Buy this if you are a competitive esports player who specifically wants a big screen, sits at least 32 inches back, and is on a strict budget. It is also a strong pick for a console gaming setup where you sit a bit further back – PS5 and Xbox Series X both run 1080p120 natively, leaving plenty of overhead. If you mainly play story-driven games, do any text-heavy work, or sit close to your monitor, you will hate the pixel density – look at the 27-inch SANSUI sibling or stretch to a 1440p 32-inch instead.

FAQ

Q: Is 1080p on 32 inches really that bad?
A: It depends on viewing distance. At 24 inches (typical desk distance), yes – you will see pixels and text will look chunky. At 36+ inches, your eyes can no longer resolve individual pixels and the screen looks fine. Measure your setup before buying.

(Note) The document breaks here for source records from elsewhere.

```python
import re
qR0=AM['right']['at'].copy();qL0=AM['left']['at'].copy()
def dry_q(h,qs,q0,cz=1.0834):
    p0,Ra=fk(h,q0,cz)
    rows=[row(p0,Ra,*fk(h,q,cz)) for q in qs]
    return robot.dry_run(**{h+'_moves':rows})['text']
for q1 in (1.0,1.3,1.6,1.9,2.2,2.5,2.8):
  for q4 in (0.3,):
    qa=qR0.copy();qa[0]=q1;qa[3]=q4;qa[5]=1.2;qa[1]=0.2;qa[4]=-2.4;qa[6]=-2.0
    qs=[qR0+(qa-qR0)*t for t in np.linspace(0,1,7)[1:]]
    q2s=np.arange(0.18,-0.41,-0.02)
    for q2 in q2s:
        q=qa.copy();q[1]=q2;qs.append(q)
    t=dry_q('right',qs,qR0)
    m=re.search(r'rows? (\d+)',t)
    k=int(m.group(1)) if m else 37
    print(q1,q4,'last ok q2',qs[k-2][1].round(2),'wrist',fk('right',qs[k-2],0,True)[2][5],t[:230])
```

Q: Will it work with a PS5 Pro at 120Hz?
A: Yes – the HDMI 2.0 port handles 1080p120 natively, and PS5 Pro supports VRR which the FreeSync engine accepts. Just do not expect 240Hz console gaming; that needs HDMI 2.1 and games that support it.

Q: How does it compare to a 1440p 165Hz monitor at the same price?
A: For competitive shooters, the 240Hz win is meaningful – input lag and motion clarity favor the SANSUI. For everything else, the 1440p monitor will look dramatically better. Pick based on use case, not specs.

Q: Does the curve cause any usability issues?
A: The 1500R curve is gentle enough that it does not distort spreadsheets or photo editing in any annoying way. It is also subtle enough that you may not notice it on day one – that is by design.

Final Verdict

The SANSUI 32 Inch 240Hz is a niche product done well within its niche. It exists for the buyer who genuinely wants the 32-inch + 240Hz combo and refuses to pay over $200. Within that very specific brief, it is the best option in May 2026. Outside it, the 27-inch sibling or a 1440p competitor is the smarter buy. I would only recommend it to friends who already understood the resolution trade-off. Rating: 3.8/5.